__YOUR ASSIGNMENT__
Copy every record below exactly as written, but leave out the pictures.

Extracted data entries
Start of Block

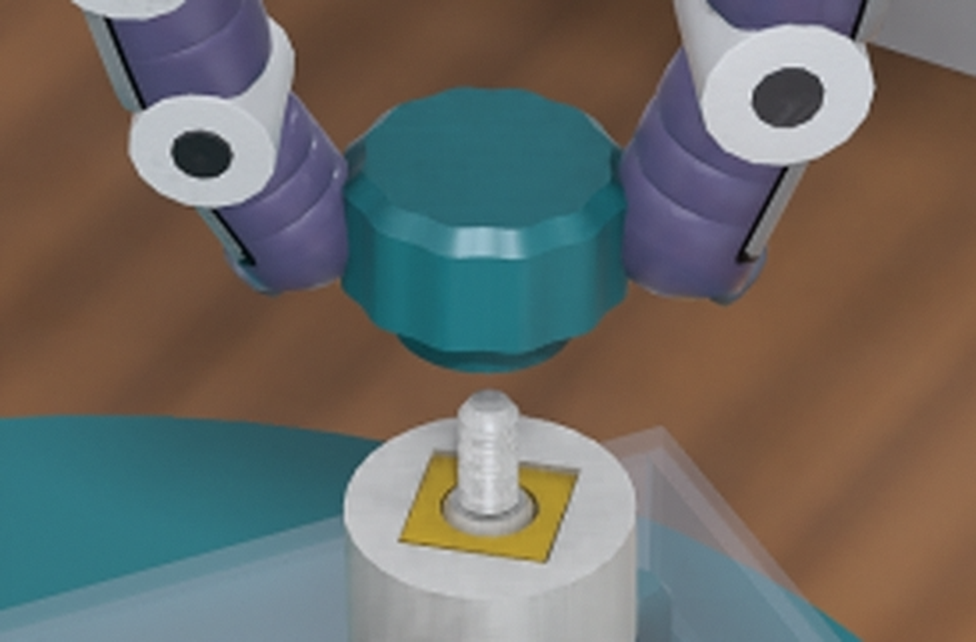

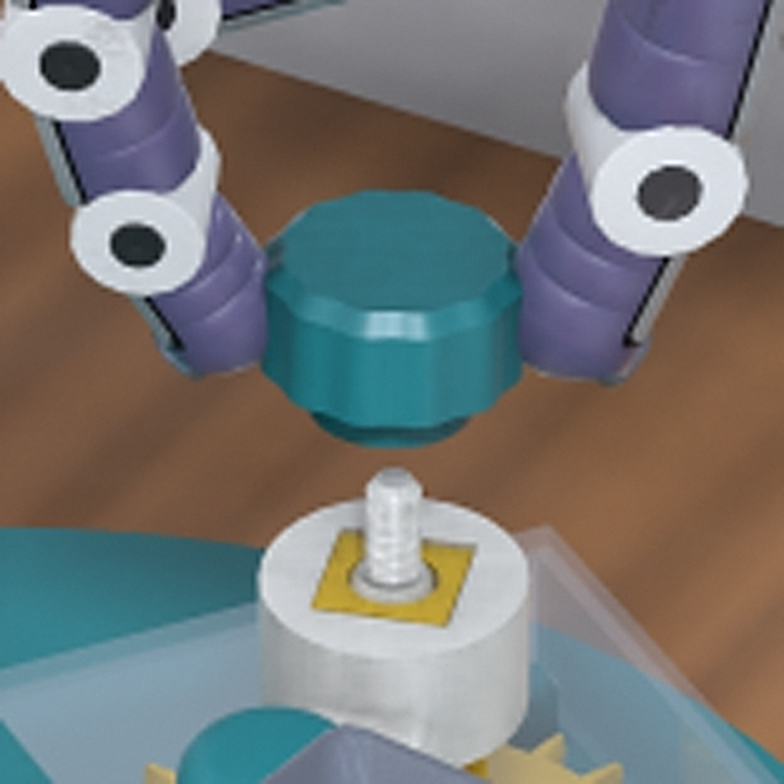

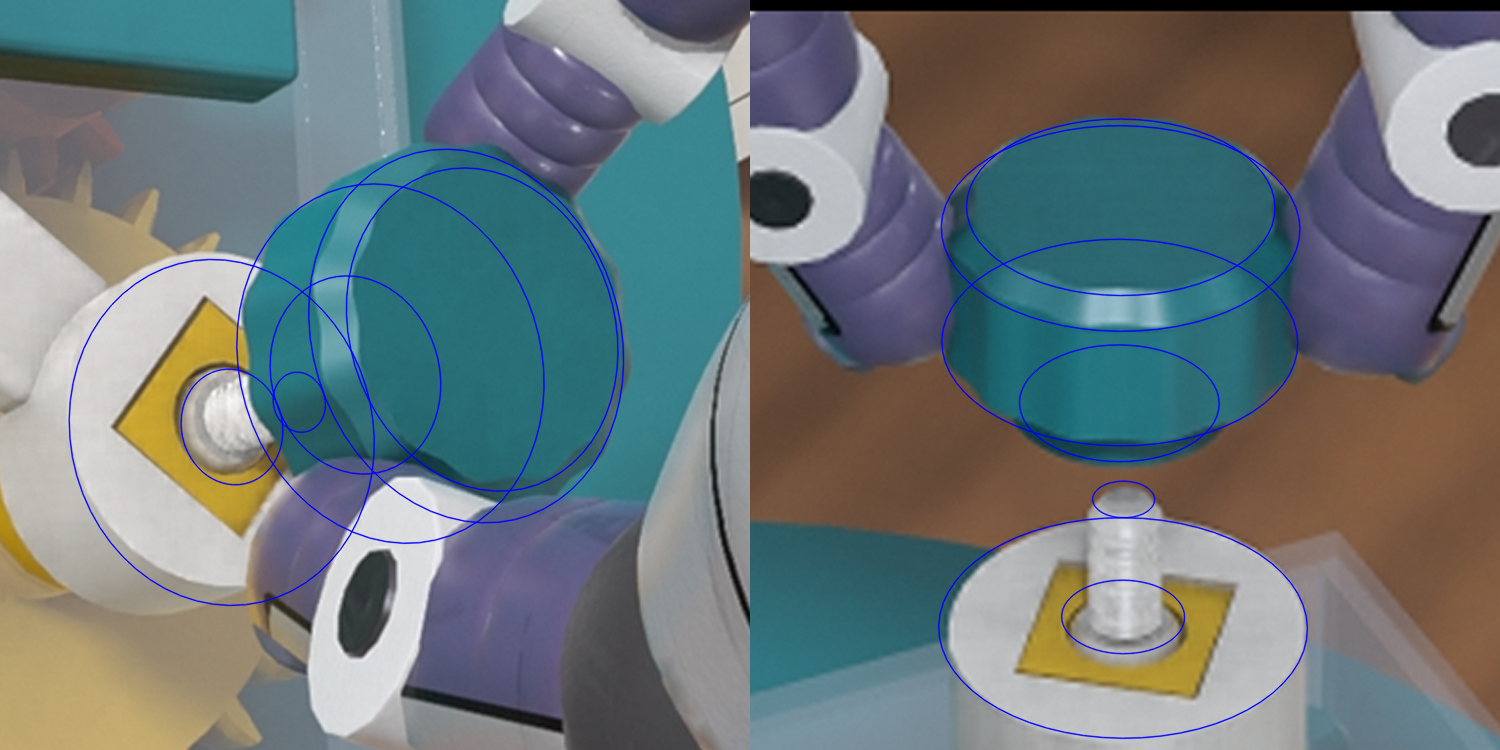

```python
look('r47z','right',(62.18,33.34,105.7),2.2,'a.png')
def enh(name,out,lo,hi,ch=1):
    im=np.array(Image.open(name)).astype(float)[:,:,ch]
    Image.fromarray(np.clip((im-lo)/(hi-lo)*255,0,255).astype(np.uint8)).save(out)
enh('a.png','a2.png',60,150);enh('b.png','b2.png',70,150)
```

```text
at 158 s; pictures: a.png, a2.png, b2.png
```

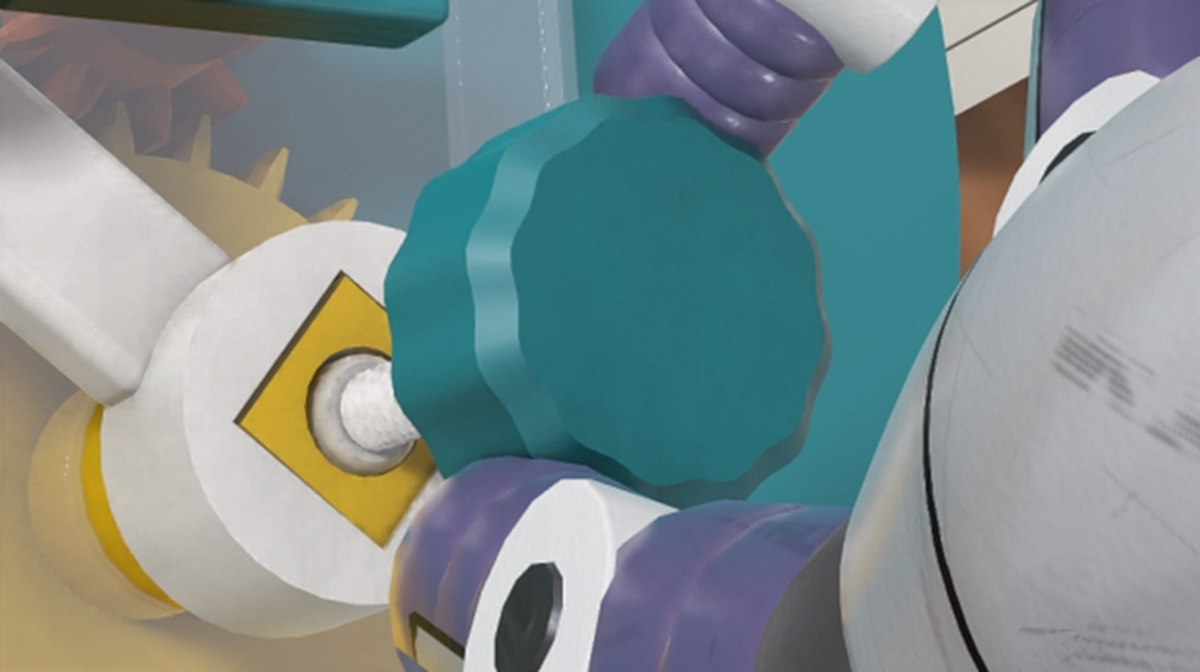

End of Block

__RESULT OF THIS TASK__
```python
look('r47z','right',(62.18,33.34,105.7),2.2,'a.png')
def enh(name,out,lo,hi,ch=1):
    im=np.array(Image.open(name)).astype(float)[:,:,ch]
    Image.fromarray(np.clip((im-lo)/(hi-lo)*255,0,255).astype(np.uint8)).save(out)
enh('a.png','a2.png',60,150);enh('b.png','b2.png',70,150)
```

```text
at 158 s; pictures: a.png, a2.png, b2.png
```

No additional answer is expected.